Dershane vurgunu

Bugün okullar yarıyıl tatilini bitirip ders başı yapıyorlar. Milyonlarca öğrenci sadece adı yarıyıl tatili olan dönemi tamamlayıp ders başı yaptı. Adı diyorum çünkü bu 20 günlük tatil süresince öğrencilerin yüzde 90’ına yakını dinlenip uyumadı, sabahın erken saatlerinden itibaren kara kışa rağmen dershanelere gittiler.
Türkiye’de hayatın her alanında yaşanan adaletsizlikler eğitim alanında da karşımıza çıkıyor. Bunun akla gelen ilk örneği son yıllarda kontrolsüzce büyüyen dershane sektörüdür. Üniversiteye girişte uygulanan merkezi sınav sistemi ile ortaya çıkan dershaneler, günümüzde alternatif öğretim kurumları kimliği ile her türlü pedagojik formasyondan yoksun olarak varlıklarını sürdürmekteler ve ailelerin aktardıkları maddi kaynaklarla cirolarını milyarlarca liraya ulaştırmaktadırlar.
Sayıları 1974’te 174 olan dershaneler bugün resmi kayıtlara göre 5 bin civarıdır. Bu sayı sadece kayıtlı olanları ifade etmektedir.
Kayıt dışı çalışan dershaneler de eklendiğinde ortaya çok daha büyük bir sayı çıkacaktır. Sadece Türkiye’de olan bu dershane çılgınlığı neden dünyanın hiçbir ülkesinde yok? Devlet, bu dershane çılgınlığına izin vererek adeta okullardaki eğitim sisteminin kalitesizliğini mi kabul ediyor?
Ben şahsen bunu kabul etmiyorum.
Devletin okullarında öğretmen olmanın ne kadar zor bir iş olduğunu göz önüne aldığımızda bu okulların kalitesi ortaya çıkıyor.
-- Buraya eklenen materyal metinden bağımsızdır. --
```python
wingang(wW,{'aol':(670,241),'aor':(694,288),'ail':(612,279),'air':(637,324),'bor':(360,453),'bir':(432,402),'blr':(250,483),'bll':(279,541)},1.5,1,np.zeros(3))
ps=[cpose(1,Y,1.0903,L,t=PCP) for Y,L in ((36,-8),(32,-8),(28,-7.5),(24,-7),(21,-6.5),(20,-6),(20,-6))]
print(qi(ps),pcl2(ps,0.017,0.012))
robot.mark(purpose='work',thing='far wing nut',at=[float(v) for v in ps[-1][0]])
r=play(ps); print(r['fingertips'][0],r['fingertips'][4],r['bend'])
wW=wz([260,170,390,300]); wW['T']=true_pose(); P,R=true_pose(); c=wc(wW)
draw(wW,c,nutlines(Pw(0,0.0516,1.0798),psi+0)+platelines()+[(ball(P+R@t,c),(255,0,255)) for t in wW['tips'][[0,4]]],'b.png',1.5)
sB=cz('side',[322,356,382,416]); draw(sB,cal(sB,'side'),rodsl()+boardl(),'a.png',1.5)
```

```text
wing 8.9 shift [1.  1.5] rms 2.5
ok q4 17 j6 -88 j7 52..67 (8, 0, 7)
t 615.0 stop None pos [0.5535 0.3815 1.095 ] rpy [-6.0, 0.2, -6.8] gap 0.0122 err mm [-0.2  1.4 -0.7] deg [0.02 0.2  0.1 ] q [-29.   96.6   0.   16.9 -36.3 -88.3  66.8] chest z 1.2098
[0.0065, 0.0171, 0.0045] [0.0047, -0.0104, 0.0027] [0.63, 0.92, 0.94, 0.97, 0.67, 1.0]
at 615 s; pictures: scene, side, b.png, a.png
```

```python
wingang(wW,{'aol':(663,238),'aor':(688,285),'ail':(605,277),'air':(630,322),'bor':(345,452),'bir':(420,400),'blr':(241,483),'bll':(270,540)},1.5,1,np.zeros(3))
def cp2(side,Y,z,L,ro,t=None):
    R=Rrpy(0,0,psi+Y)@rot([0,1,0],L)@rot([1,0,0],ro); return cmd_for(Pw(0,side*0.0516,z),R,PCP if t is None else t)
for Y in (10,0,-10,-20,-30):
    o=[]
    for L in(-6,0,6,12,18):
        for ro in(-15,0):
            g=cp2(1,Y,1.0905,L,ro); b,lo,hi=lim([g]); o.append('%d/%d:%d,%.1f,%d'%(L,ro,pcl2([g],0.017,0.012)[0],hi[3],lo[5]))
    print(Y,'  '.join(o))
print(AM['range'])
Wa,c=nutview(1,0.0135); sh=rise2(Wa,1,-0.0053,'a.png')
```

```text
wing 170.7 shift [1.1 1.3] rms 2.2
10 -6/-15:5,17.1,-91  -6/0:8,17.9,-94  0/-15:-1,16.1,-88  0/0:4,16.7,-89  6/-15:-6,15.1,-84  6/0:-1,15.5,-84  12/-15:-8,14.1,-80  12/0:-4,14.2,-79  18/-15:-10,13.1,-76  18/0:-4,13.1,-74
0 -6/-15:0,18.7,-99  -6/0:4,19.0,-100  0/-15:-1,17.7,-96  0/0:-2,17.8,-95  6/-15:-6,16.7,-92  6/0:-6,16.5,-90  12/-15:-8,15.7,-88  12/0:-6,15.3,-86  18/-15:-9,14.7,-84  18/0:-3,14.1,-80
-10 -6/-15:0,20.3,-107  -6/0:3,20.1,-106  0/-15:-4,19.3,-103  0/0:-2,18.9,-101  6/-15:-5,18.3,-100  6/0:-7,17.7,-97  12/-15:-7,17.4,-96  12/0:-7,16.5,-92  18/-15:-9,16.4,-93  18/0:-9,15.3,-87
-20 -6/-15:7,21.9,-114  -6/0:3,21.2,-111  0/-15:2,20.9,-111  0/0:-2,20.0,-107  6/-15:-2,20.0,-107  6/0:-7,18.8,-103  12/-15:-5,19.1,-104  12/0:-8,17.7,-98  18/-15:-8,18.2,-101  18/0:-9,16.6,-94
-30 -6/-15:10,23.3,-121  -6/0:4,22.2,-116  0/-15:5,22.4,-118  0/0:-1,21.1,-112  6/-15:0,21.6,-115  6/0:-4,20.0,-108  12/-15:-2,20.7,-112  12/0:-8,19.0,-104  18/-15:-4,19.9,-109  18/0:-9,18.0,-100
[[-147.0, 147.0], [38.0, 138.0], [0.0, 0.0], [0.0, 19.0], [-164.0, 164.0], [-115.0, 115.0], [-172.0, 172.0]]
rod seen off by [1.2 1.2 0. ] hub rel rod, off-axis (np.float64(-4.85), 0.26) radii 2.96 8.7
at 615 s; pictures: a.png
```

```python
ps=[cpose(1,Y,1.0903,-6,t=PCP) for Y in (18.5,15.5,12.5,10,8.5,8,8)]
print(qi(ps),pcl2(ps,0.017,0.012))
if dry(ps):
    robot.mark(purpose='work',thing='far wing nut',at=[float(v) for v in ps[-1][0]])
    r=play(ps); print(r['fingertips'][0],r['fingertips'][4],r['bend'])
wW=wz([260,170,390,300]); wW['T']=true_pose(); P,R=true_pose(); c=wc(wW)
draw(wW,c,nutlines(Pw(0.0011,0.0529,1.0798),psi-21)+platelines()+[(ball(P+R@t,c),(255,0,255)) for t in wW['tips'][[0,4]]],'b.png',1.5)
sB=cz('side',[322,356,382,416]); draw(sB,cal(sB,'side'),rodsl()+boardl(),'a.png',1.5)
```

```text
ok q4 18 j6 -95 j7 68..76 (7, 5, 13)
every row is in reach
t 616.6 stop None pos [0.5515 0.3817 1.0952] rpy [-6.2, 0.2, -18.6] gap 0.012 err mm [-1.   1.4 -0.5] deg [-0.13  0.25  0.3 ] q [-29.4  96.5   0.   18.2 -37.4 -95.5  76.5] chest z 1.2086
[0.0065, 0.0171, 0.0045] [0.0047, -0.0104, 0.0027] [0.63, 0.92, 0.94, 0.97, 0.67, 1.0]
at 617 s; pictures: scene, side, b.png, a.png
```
Dershane sayısındaki bu patlamanın aslında tek sorumlusu veliler. Ailelerin kişisel hırsları çocukları yarış atına çevirirken bugün büyük bir rekabetin ortaya çıkmasına de neden olmuşlardır. Her öğrenci okulda istediği kadar başarılı olsun mutlaka dershane ihtiyacı duymaktadır. Bilgi olarak duymasa bile psikolojik olarak duymaktadır. Öyle bir hava yaratılmıştır ki, dershaneye gitmeyen öğrenci sınav kazanamaz düşüncesinin ortaya çıkmasına neden olmuştur.
Gerçekten dershaneler öğrencileri başarılı kılıyor mu? Öncelikle dünyada bir örneği dahi olmayan dershanelere bir göz atmakta yarar var. Dershanelerde görev yapan öğretmenlerin yüzde 80’inden fazlası devlet okullarına öğretmen olamamış kişilerden oluşmaktadır. Yani defalarca KPS’ye girip kazanamadığından çareyi dershanede öğretmen olmakta bulan eğitimciler.
Yani çocuğunuzun sınav kazanması için, sınav kazanamayan bir kişiye yolluyorsunuz. Tüm dershanedeki öğretmenler böyle demek istemiyorum ama en azından bu sayı da hiç küçümsenmeyecek kadar büyük.
Olaya yine öğretmen açısından baktığımızda tam bir rezaletler zinciri görüyoruz.
Dershanelerde görev yapan öğretmenlerin iş güvencesi bulunmuyor. Yani birçok dershanede bu yıl gördüğünüz öğretmeni bir yıl en fazla iki yıl sonra göremiyorsunuz.
Bu öğretmenler dershane sahipleri tarafından adeta “eti de kemiği de benim” felsefesi ile çalıştırılıyor. Fazla mesai verilmiyor, düşük ücretle çalıştırılıyor. Geçen hafta öğrendiğim bir gerçek ise olayın vehametini gözler önüne seriyor: Bazı dershaneler yeni öğretmen alırken, sözleşme ile birlikte istifa dilekçesi ve senet alıyor. Buyurun bu çarka çocuğunuzu eğitim almak için sokun! Dershane çılgınlığı daha şimdiden ilkokula sıçradı. Yarın anaokuluna da sıçrarsa hiç şaşmayın! Birilerinin cebine giren trilyonlar ve heder olan tatilinde uyuyup dinlenme yerine pis işhanlarının çatı katlarında eğitim arayan çocuklarımız. Sizce bu ayıp kimin?